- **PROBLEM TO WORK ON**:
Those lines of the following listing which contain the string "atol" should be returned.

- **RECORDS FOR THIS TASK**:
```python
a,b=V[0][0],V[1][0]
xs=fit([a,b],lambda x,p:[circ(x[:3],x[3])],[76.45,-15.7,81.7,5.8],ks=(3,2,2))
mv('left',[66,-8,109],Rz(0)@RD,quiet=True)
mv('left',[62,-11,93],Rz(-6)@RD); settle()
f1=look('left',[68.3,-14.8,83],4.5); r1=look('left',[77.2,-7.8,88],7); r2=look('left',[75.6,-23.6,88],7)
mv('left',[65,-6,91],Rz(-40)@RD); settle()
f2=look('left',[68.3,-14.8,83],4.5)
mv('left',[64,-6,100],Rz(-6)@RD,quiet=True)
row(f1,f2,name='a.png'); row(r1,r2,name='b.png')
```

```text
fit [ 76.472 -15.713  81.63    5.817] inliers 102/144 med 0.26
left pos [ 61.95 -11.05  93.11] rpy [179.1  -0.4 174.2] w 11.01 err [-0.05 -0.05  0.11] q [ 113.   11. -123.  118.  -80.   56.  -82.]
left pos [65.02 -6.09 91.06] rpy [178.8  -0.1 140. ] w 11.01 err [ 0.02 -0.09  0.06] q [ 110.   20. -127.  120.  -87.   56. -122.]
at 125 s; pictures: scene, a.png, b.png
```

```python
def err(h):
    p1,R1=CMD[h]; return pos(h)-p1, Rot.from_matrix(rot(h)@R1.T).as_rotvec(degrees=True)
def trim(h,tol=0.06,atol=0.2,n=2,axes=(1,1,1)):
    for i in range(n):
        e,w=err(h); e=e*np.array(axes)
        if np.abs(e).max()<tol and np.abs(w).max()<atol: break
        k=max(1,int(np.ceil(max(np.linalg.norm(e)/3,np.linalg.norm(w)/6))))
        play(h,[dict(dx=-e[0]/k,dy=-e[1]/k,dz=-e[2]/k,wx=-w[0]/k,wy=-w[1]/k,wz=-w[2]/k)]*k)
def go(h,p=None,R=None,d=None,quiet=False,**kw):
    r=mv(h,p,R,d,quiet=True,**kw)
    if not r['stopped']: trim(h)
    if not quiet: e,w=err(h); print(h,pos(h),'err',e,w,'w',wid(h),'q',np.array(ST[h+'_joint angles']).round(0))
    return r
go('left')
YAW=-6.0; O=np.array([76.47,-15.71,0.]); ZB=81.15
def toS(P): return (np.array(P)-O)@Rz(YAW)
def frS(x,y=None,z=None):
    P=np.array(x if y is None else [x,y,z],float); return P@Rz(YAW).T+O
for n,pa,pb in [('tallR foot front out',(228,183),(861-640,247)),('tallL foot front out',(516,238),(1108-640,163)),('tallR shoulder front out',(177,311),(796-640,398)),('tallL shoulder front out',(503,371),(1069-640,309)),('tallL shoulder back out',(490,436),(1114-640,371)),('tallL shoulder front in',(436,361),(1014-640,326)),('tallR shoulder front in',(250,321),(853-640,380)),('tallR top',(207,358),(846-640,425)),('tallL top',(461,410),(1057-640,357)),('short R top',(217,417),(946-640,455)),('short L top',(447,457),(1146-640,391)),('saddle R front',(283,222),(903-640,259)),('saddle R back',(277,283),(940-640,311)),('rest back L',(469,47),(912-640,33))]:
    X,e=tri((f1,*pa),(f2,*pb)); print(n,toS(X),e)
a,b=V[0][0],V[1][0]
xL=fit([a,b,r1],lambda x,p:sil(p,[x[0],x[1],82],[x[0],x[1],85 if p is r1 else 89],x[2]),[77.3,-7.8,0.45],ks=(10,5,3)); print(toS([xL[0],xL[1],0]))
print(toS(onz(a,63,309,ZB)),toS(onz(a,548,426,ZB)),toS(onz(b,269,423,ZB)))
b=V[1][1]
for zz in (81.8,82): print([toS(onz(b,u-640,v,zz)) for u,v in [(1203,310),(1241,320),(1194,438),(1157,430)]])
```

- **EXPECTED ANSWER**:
def trim(h,tol=0.06,atol=0.2,n=2,axes=(1,1,1)):
        if np.abs(e).max()<tol and np.abs(w).max()<atol: break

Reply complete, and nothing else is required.